When I finally looked up at him, I noted straightaway that the holy one was of a troubling boyish demeanour. His face was slick with sweat as he looked at Me. His impatience and his nervousness spoke to Me of some unresolved longing in his spirit. Of course, I could read his afflictions with a clarity and acuity that is denied to those who live their lives in a dulling cloud of sensual satisfaction.
I locked the door from the inside so that We might talk undisturbed by light nuns who were anyway that evening rioting at their latest feast. That night I had chosen not to reprove those foolish girls running around wild with the smell of meat and the constant tinny tinkle of Rossini, which they all hoped, in their shallow way, would penetrate the sleeping ears of their
priora
and bring comfort to her bed of pain.
‘Let Us kneel,’ I told the young man, gathering My skirts. ‘Before you go to attend to the
priora
, We two should pray together.
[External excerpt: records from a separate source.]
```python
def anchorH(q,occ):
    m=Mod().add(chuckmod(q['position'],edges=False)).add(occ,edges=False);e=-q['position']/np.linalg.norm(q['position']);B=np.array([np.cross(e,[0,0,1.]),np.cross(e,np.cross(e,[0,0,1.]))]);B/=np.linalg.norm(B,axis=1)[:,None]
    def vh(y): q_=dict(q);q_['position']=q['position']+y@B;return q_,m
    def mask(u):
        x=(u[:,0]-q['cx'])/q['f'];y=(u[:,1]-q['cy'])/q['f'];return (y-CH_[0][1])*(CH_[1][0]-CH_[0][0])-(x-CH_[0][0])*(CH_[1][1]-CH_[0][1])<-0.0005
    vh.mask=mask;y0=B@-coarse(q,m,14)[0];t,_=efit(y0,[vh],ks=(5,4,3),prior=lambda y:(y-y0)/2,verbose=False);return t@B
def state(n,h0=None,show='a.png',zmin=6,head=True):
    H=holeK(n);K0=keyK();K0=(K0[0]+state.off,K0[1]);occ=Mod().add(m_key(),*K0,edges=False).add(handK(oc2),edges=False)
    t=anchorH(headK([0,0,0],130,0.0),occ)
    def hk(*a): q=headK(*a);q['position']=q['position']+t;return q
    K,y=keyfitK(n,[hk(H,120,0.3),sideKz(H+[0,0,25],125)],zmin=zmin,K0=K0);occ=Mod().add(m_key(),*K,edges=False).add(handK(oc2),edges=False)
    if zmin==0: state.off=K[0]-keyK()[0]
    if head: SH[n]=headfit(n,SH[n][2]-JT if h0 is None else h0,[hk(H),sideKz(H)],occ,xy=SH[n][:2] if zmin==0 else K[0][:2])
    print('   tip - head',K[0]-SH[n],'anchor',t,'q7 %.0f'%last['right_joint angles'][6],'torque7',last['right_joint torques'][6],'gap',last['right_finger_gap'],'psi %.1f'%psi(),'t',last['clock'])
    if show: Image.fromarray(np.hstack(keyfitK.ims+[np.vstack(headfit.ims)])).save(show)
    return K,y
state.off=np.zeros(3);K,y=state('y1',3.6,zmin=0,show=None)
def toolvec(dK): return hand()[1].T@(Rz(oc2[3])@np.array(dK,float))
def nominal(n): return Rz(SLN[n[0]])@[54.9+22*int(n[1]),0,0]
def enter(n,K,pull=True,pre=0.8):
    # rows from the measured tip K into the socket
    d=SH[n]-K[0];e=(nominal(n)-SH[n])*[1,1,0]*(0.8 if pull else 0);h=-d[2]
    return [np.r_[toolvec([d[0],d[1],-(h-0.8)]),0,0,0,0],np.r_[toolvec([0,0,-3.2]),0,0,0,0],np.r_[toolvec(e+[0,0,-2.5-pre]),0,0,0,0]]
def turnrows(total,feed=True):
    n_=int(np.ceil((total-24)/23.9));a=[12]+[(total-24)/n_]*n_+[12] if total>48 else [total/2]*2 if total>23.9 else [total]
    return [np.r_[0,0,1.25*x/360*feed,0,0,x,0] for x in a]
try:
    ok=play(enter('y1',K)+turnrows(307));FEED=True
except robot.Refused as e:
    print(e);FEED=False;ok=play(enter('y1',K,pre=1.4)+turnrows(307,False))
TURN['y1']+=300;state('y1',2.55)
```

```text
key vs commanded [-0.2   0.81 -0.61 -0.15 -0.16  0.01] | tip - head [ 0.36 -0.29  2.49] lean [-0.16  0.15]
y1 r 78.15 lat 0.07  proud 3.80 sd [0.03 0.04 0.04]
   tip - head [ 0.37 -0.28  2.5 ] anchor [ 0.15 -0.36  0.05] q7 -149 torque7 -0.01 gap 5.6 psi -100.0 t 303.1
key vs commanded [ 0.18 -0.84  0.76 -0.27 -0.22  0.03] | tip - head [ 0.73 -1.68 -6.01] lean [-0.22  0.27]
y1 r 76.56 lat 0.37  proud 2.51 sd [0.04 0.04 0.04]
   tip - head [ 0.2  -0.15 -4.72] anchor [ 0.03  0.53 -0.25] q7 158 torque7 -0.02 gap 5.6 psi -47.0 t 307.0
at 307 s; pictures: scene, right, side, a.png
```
And let Us take communion. I have here the holy wine prepared for you.’
I was so exalted by the moment that I neglected to drink My own wine, but Doctor Santo swallowed obediently from the chalice when I held it to his lips.
Doctor Santo Aldobrandini
Her painted stigmata glowed hotly with a recent application of some corrosive. Yet worse were the melted nose and the striated skin of the unexpectedly powerful hand with which she gripped mine, and the voice, deep like a man’s. The tight grin of mania stretched her face to odd angles.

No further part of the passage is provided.